A rally in Treasuries extended into a seventh straight day, as traders looked to upcoming jobs data to justify increasingly aggressive bets on a rapid succession of interest-rate cuts.
Markets now see the Federal Reserve delivering three consecutive quarter-point cuts in September, November and December — and are pricing a more than 30% chance that one of those reductions will be 50 basis points.
The policy-sensitive two-year yield slumped to its lowest in 14 months, while rates on the benchmark 10-year security held below 4% after falling to that level on Thursday for the first time since February.
The sharp recalibration in expectations for US rates came after the Fed held rates again this week. While Federal Reserve Chair Jerome Powell signaled that central bank officials are on course to cut interest rates at their next meeting, economic reports on Thursday showed rising jobless claims and weaker manufacturing, spooking investors that the Fed may already be behind the curve.
The shift in pricing “reflects investors’ growing concern that the FOMC might need to cut rates more quickly than the 25-basis-point quarterly cadence as economic headwinds continue to mount,” said Ian Lyngen, head of US rates strategy at BMO Capital Markets.
Powell repeated on Wednesday that the Fed is data dependent when deciding when to lower interest rates, and emphasized that policymakers are mindful of the risk to the the labor market of waiting too long.
Ahead of the meeting, former New York Fed President William Dudley and Mohamed El-Erian warned that the Fed risks making a mistake by holding rates too high for too long. Both were writing as Bloomberg Opinion columnists.
That narrative has started to take hold in the past 24 hours. But bond market exuberance means that if Friday’s employment report shows signs of unexpected strength, there’s a risk some traders will dump bullish wagers en masse.
A $12 million wager has emerged in options linked to the Secured Overnight Financing Rate, which closely tracks Fed policy expectations, targeting some 225 basis points of easing by the middle of 2025. Even with the recent explosion of bets, the market is pricing in about 160 basis points by then.
“Bond traders who have recently jumped into tactical long positions are riding a winning streak, but face a massive risk event with Friday’s payrolls report, which could produce a quick profit-squeeze on bullish wagers.
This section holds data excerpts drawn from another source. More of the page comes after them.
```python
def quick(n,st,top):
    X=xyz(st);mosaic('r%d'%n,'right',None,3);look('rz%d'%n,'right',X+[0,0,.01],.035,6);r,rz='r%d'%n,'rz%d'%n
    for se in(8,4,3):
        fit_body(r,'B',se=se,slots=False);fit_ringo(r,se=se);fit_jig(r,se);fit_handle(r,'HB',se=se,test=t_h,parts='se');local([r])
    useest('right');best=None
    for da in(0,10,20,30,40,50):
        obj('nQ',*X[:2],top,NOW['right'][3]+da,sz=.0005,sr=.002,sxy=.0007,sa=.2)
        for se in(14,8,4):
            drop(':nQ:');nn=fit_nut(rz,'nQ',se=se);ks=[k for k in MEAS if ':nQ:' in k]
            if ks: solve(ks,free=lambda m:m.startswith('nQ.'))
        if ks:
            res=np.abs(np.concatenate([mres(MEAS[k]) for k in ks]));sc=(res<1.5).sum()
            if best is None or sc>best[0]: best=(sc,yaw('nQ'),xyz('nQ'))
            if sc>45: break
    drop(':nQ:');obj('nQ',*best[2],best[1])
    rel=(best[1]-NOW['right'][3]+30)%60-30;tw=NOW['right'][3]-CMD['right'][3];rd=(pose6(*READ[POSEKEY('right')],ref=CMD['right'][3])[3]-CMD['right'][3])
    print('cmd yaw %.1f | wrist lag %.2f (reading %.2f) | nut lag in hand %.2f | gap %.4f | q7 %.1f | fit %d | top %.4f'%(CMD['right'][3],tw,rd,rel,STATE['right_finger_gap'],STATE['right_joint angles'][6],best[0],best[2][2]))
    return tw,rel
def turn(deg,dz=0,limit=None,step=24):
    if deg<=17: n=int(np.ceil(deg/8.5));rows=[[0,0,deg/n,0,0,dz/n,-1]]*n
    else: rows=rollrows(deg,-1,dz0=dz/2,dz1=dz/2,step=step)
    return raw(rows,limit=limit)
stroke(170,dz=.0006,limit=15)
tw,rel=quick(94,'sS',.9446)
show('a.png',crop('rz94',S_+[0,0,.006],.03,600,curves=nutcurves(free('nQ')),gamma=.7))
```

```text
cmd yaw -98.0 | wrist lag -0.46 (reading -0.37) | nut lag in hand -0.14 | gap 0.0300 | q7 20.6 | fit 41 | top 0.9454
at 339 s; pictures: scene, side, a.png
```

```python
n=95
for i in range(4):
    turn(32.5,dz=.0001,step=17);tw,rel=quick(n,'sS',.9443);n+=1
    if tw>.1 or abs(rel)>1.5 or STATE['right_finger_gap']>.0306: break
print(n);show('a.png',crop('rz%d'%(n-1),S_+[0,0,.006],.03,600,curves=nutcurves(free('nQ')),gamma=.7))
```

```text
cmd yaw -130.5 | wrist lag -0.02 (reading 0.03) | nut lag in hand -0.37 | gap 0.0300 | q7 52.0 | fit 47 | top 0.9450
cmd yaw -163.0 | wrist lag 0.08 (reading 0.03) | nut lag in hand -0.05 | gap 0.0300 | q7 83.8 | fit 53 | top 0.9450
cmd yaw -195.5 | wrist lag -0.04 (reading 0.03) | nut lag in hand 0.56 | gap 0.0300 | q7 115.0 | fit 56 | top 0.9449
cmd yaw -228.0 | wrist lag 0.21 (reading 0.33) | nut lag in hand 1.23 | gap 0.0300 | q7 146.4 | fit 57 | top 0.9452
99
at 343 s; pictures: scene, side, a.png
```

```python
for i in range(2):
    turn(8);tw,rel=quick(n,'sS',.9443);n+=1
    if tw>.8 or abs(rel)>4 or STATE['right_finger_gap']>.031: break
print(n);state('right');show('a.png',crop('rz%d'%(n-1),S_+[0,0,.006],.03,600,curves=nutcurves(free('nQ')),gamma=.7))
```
This can hamper an extended move under 4% for the 10-year yield.”
— Edward Bolingbroke, rates strategist. Read more on MLIV.
Still, forecasters anticipate the report will show moderating job and wage growth in July, underscoring an ongoing softening in the labor market. And with markets now positioned so heavily for cuts, that could prompt investors to look through any unexpected strength.
“It seems like the employment data is trending toward less strength and more balance in Fed vernacular,” said Jack McIntyre, portfolio manager at Brandywine Global Investment Management. In that context, “the market would view tomorrow’s employment report as an aberration, if it came out strong,” and any weakness in Treasuries is a buying opportunity, said McIntyre.
It’s reminiscent of the energy early in 2024, when investors had priced in more than half a dozen reductions for the year before being forced to reassess their outlooks.
The Bloomberg US Treasury Index returned 2.2% in July, capping a three-month streak of gains and closing at its highest in two years.
“Worries are definitely building that the Fed would have to take a faster calibration path to lower rates,” said Eugene Leow, a Singapore-based senior rates strategist at DBS Group Holdings. “The market is probably focusing on asymmetrical risks as labor market concerns come to the fore.”